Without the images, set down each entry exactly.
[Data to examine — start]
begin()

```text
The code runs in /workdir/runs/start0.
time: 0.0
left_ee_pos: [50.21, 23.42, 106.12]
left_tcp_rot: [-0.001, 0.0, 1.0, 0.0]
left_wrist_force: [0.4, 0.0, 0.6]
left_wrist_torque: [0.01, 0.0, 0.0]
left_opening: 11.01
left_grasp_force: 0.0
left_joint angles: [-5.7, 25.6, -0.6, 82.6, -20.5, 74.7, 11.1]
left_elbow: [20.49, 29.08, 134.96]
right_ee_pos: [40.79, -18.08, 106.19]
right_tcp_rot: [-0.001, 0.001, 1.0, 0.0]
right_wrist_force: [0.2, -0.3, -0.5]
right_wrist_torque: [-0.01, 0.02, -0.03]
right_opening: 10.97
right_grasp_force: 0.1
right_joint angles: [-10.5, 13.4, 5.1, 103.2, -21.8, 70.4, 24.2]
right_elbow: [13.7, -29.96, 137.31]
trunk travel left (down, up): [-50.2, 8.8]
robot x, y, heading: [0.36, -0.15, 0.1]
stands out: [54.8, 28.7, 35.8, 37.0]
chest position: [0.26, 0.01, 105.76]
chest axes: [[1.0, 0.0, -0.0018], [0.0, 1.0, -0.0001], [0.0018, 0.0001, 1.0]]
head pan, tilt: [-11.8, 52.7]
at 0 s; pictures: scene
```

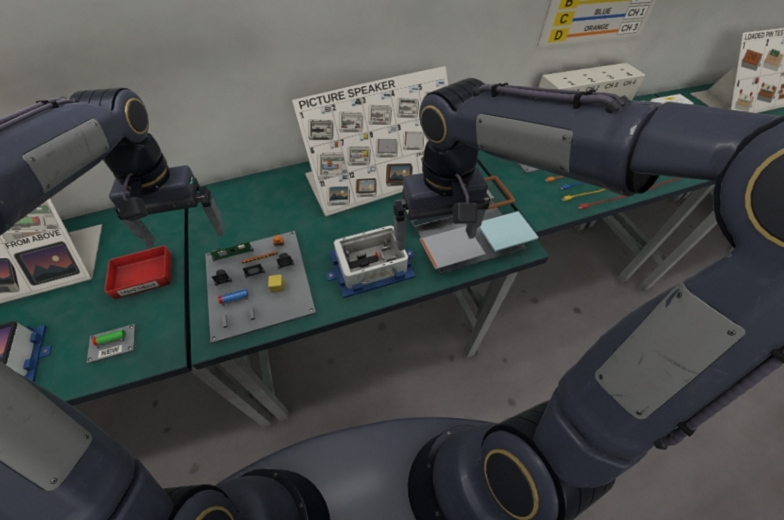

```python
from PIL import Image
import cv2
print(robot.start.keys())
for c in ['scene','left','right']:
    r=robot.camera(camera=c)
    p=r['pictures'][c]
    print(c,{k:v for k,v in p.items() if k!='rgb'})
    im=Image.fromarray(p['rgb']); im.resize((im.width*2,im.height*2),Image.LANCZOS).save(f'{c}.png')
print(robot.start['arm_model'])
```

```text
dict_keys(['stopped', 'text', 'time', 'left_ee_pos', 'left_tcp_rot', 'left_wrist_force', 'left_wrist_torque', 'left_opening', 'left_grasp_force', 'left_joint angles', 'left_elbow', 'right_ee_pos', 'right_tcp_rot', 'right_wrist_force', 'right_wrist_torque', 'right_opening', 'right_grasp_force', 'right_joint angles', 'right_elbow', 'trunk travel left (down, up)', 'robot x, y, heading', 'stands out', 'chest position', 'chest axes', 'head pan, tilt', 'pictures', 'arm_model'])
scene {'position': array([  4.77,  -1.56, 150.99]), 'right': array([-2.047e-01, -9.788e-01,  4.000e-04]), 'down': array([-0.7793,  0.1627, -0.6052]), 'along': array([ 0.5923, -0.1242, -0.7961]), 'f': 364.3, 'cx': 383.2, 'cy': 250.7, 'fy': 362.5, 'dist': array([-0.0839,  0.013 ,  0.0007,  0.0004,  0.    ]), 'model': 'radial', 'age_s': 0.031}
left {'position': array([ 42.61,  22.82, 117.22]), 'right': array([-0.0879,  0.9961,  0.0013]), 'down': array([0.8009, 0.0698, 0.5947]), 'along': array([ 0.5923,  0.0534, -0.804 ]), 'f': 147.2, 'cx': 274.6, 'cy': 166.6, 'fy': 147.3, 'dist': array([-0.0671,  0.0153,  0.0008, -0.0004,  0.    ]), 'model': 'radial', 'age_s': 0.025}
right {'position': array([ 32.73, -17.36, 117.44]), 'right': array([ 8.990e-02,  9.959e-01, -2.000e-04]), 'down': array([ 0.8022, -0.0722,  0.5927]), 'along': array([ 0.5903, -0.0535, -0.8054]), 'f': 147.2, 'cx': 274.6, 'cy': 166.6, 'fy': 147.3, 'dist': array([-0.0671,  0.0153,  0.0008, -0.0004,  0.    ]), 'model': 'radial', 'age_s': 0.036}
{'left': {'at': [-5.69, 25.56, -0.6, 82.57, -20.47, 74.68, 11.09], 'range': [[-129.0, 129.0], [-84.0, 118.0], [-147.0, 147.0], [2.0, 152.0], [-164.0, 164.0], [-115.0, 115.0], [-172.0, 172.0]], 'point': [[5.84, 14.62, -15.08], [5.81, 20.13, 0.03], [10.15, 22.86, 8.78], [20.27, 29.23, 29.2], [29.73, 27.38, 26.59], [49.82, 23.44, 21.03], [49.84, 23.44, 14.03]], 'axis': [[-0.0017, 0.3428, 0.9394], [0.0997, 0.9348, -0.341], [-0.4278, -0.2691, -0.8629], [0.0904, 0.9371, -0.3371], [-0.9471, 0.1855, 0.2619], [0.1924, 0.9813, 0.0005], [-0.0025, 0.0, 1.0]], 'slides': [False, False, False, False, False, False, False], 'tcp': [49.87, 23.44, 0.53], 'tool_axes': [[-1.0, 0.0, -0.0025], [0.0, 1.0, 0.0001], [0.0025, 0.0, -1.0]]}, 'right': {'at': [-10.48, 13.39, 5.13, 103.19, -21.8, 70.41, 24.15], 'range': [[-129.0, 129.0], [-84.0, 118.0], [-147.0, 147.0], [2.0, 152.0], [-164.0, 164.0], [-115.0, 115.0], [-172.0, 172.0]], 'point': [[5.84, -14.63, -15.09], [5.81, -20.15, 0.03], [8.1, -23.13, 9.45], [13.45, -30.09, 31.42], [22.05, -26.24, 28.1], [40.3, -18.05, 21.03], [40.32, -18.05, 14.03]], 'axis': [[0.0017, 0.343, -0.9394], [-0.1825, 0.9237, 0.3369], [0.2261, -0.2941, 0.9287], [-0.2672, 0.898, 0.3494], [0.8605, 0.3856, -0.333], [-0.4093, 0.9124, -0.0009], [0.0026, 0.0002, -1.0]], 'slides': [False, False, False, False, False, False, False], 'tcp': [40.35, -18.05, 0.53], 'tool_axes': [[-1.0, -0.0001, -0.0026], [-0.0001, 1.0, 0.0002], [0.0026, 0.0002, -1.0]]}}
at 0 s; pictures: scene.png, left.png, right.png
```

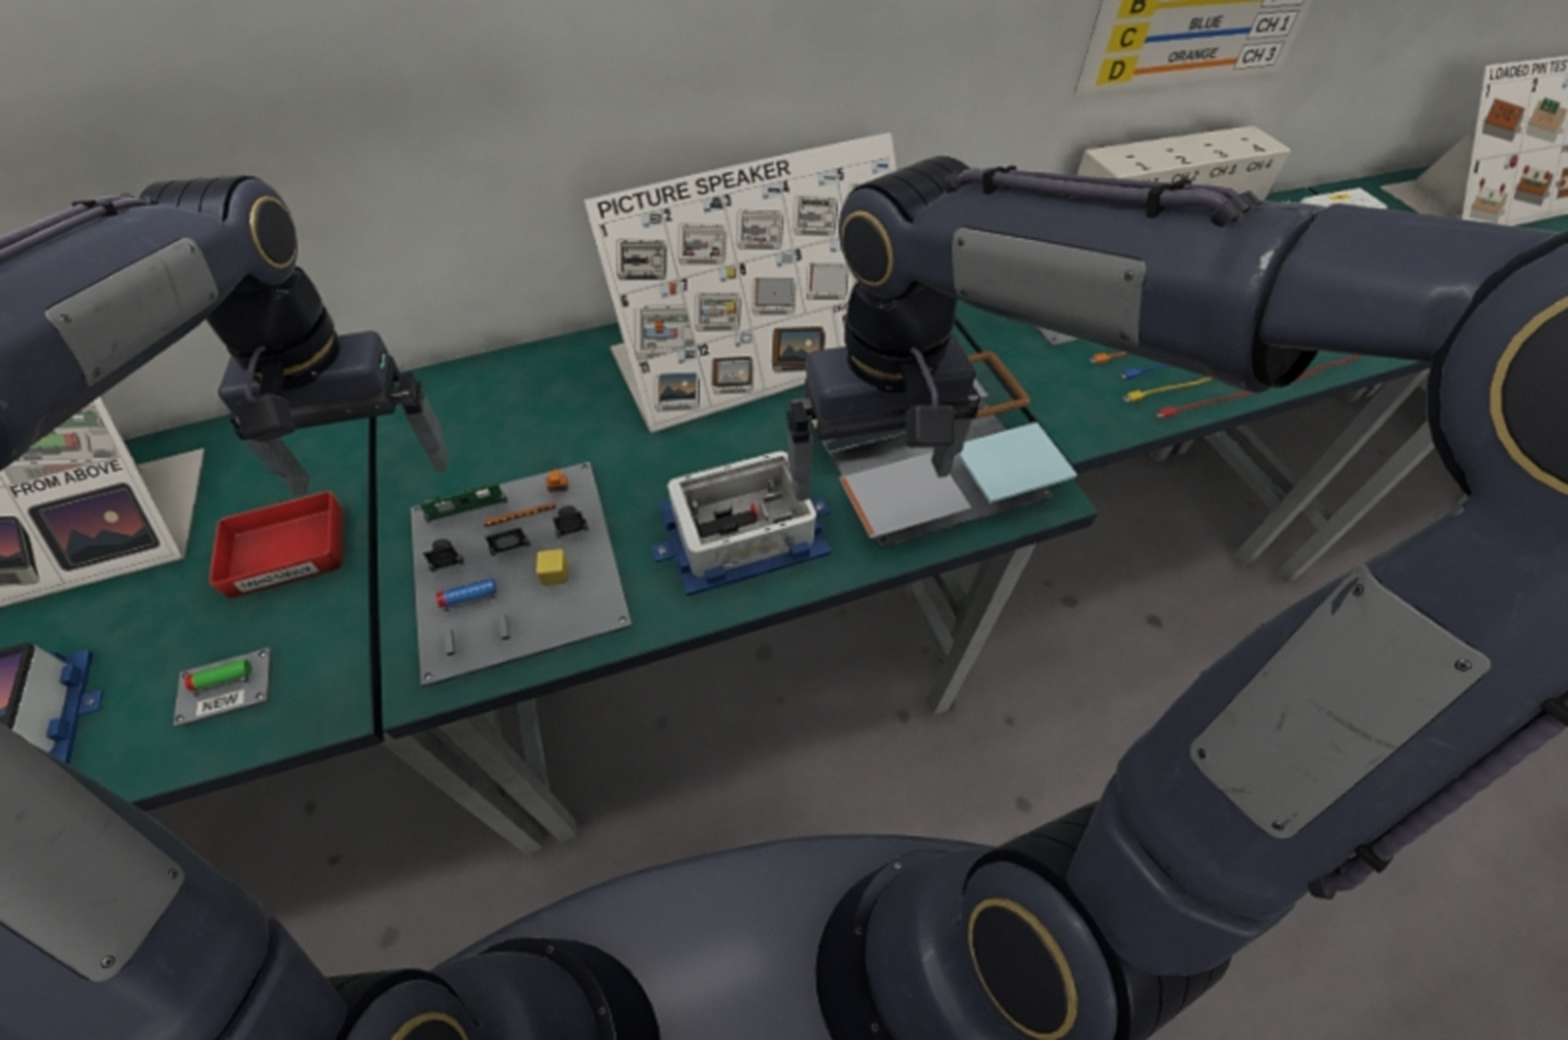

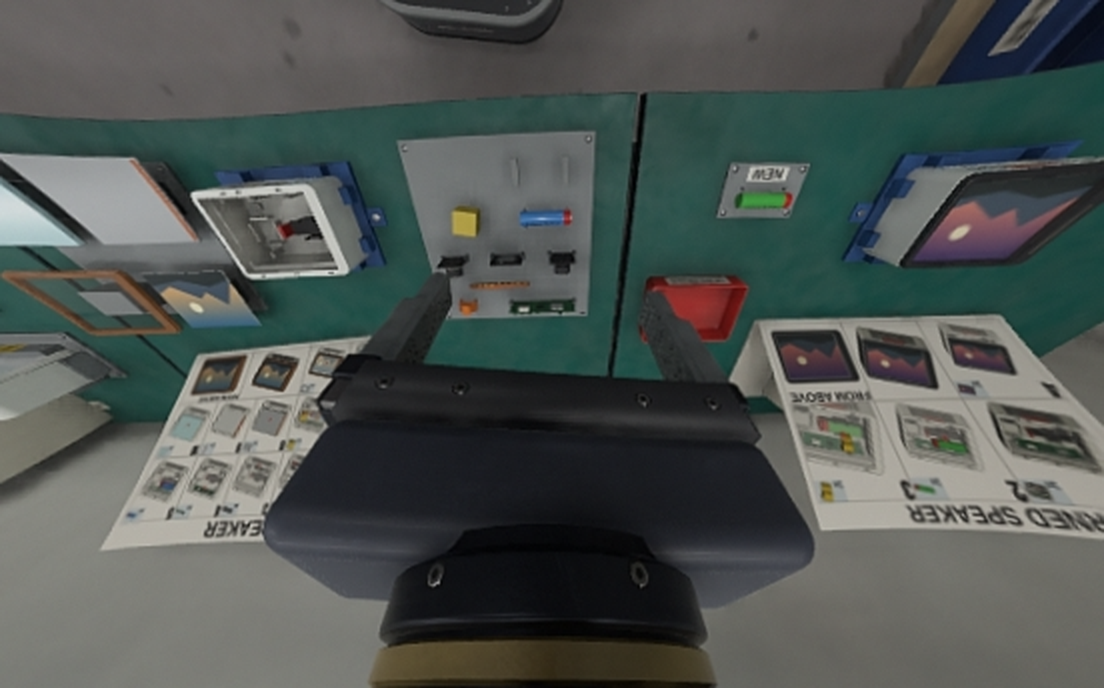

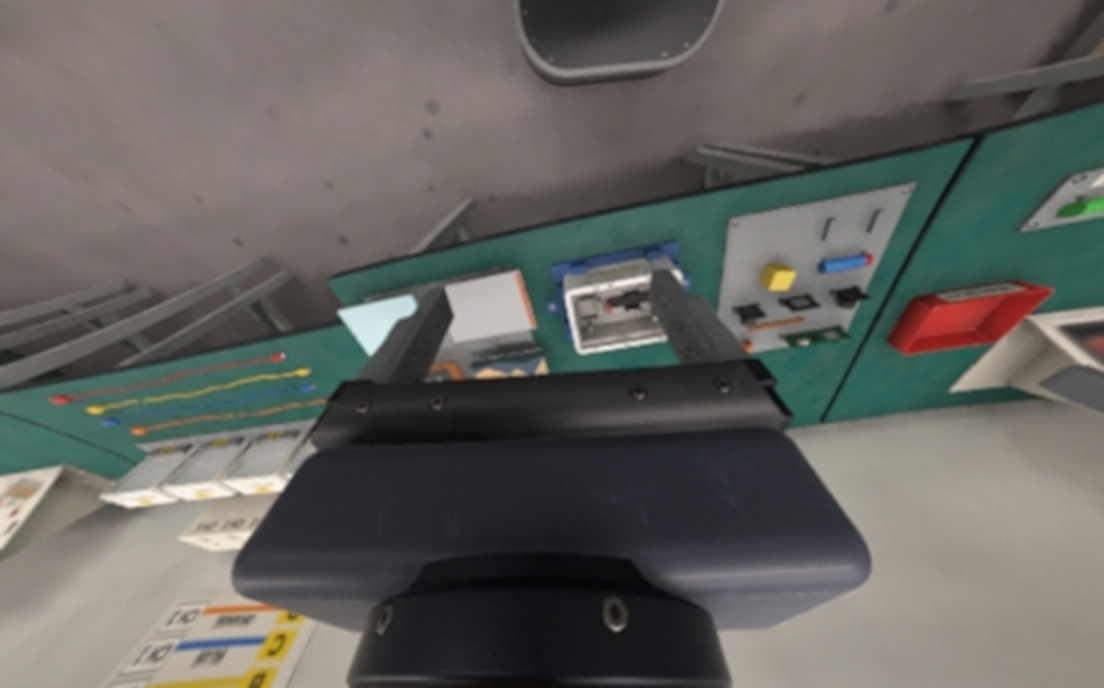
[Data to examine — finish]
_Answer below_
begin()

```text
The code runs in /workdir/runs/start0.
time: 0.0
left_ee_pos: [50.21, 23.42, 106.12]
left_tcp_rot: [-0.001, 0.0, 1.0, 0.0]
left_wrist_force: [0.4, 0.0, 0.6]
left_wrist_torque: [0.01, 0.0, 0.0]
left_opening: 11.01
left_grasp_force: 0.0
left_joint angles: [-5.7, 25.6, -0.6, 82.6, -20.5, 74.7, 11.1]
left_elbow: [20.49, 29.08, 134.96]
right_ee_pos: [40.79, -18.08, 106.19]
right_tcp_rot: [-0.001, 0.001, 1.0, 0.0]
right_wrist_force: [0.2, -0.3, -0.5]
right_wrist_torque: [-0.01, 0.02, -0.03]
right_opening: 10.97
right_grasp_force: 0.1
right_joint angles: [-10.5, 13.4, 5.1, 103.2, -21.8, 70.4, 24.2]
right_elbow: [13.7, -29.96, 137.31]
trunk travel left (down, up): [-50.2, 8.8]
robot x, y, heading: [0.36, -0.15, 0.1]
stands out: [54.8, 28.7, 35.8, 37.0]
chest position: [0.26, 0.01, 105.76]
chest axes: [[1.0, 0.0, -0.0018], [0.0, 1.0, -0.0001], [0.0018, 0.0001, 1.0]]
head pan, tilt: [-11.8, 52.7]
at 0 s; pictures: scene
```


```python
from PIL import Image
import cv2
print(robot.start.keys())
for c in ['scene','left','right']:
    r=robot.camera(camera=c)
    p=r['pictures'][c]
    print(c,{k:v for k,v in p.items() if k!='rgb'})
    im=Image.fromarray(p['rgb']); im.resize((im.width*2,im.height*2),Image.LANCZOS).save(f'{c}.png')
print(robot.start['arm_model'])
```

```text
dict_keys(['stopped', 'text', 'time', 'left_ee_pos', 'left_tcp_rot', 'left_wrist_force', 'left_wrist_torque', 'left_opening', 'left_grasp_force', 'left_joint angles', 'left_elbow', 'right_ee_pos', 'right_tcp_rot', 'right_wrist_force', 'right_wrist_torque', 'right_opening', 'right_grasp_force', 'right_joint angles', 'right_elbow', 'trunk travel left (down, up)', 'robot x, y, heading', 'stands out', 'chest position', 'chest axes', 'head pan, tilt', 'pictures', 'arm_model'])
scene {'position': array([  4.77,  -1.56, 150.99]), 'right': array([-2.047e-01, -9.788e-01,  4.000e-04]), 'down': array([-0.7793,  0.1627, -0.6052]), 'along': array([ 0.5923, -0.1242, -0.7961]), 'f': 364.3, 'cx': 383.2, 'cy': 250.7, 'fy': 362.5, 'dist': array([-0.0839,  0.013 ,  0.0007,  0.0004,  0.    ]), 'model': 'radial', 'age_s': 0.031}
left {'position': array([ 42.61,  22.82, 117.22]), 'right': array([-0.0879,  0.9961,  0.0013]), 'down': array([0.8009, 0.0698, 0.5947]), 'along': array([ 0.5923,  0.0534, -0.804 ]), 'f': 147.2, 'cx': 274.6, 'cy': 166.6, 'fy': 147.3, 'dist': array([-0.0671,  0.0153,  0.0008, -0.0004,  0.    ]), 'model': 'radial', 'age_s': 0.025}
right {'position': array([ 32.73, -17.36, 117.44]), 'right': array([ 8.990e-02,  9.959e-01, -2.000e-04]), 'down': array([ 0.8022, -0.0722,  0.5927]), 'along': array([ 0.5903, -0.0535, -0.8054]), 'f': 147.2, 'cx': 274.6, 'cy': 166.6, 'fy': 147.3, 'dist': array([-0.0671,  0.0153,  0.0008, -0.0004,  0.    ]), 'model': 'radial', 'age_s': 0.036}
{'left': {'at': [-5.69, 25.56, -0.6, 82.57, -20.47, 74.68, 11.09], 'range': [[-129.0, 129.0], [-84.0, 118.0], [-147.0, 147.0], [2.0, 152.0], [-164.0, 164.0], [-115.0, 115.0], [-172.0, 172.0]], 'point': [[5.84, 14.62, -15.08], [5.81, 20.13, 0.03], [10.15, 22.86, 8.78], [20.27, 29.23, 29.2], [29.73, 27.38, 26.59], [49.82, 23.44, 21.03], [49.84, 23.44, 14.03]], 'axis': [[-0.0017, 0.3428, 0.9394], [0.0997, 0.9348, -0.341], [-0.4278, -0.2691, -0.8629], [0.0904, 0.9371, -0.3371], [-0.9471, 0.1855, 0.2619], [0.1924, 0.9813, 0.0005], [-0.0025, 0.0, 1.0]], 'slides': [False, False, False, False, False, False, False], 'tcp': [49.87, 23.44, 0.53], 'tool_axes': [[-1.0, 0.0, -0.0025], [0.0, 1.0, 0.0001], [0.0025, 0.0, -1.0]]}, 'right': {'at': [-10.48, 13.39, 5.13, 103.19, -21.8, 70.41, 24.15], 'range': [[-129.0, 129.0], [-84.0, 118.0], [-147.0, 147.0], [2.0, 152.0], [-164.0, 164.0], [-115.0, 115.0], [-172.0, 172.0]], 'point': [[5.84, -14.63, -15.09], [5.81, -20.15, 0.03], [8.1, -23.13, 9.45], [13.45, -30.09, 31.42], [22.05, -26.24, 28.1], [40.3, -18.05, 21.03], [40.32, -18.05, 14.03]], 'axis': [[0.0017, 0.343, -0.9394], [-0.1825, 0.9237, 0.3369], [0.2261, -0.2941, 0.9287], [-0.2672, 0.898, 0.3494], [0.8605, 0.3856, -0.333], [-0.4093, 0.9124, -0.0009], [0.0026, 0.0002, -1.0]], 'slides': [False, False, False, False, False, False, False], 'tcp': [40.35, -18.05, 0.53], 'tool_axes': [[-1.0, -0.0001, -0.0026], [-0.0001, 1.0, 0.0002], [0.0026, 0.0002, -1.0]]}}
at 0 s; pictures: scene.png, left.png, right.png
```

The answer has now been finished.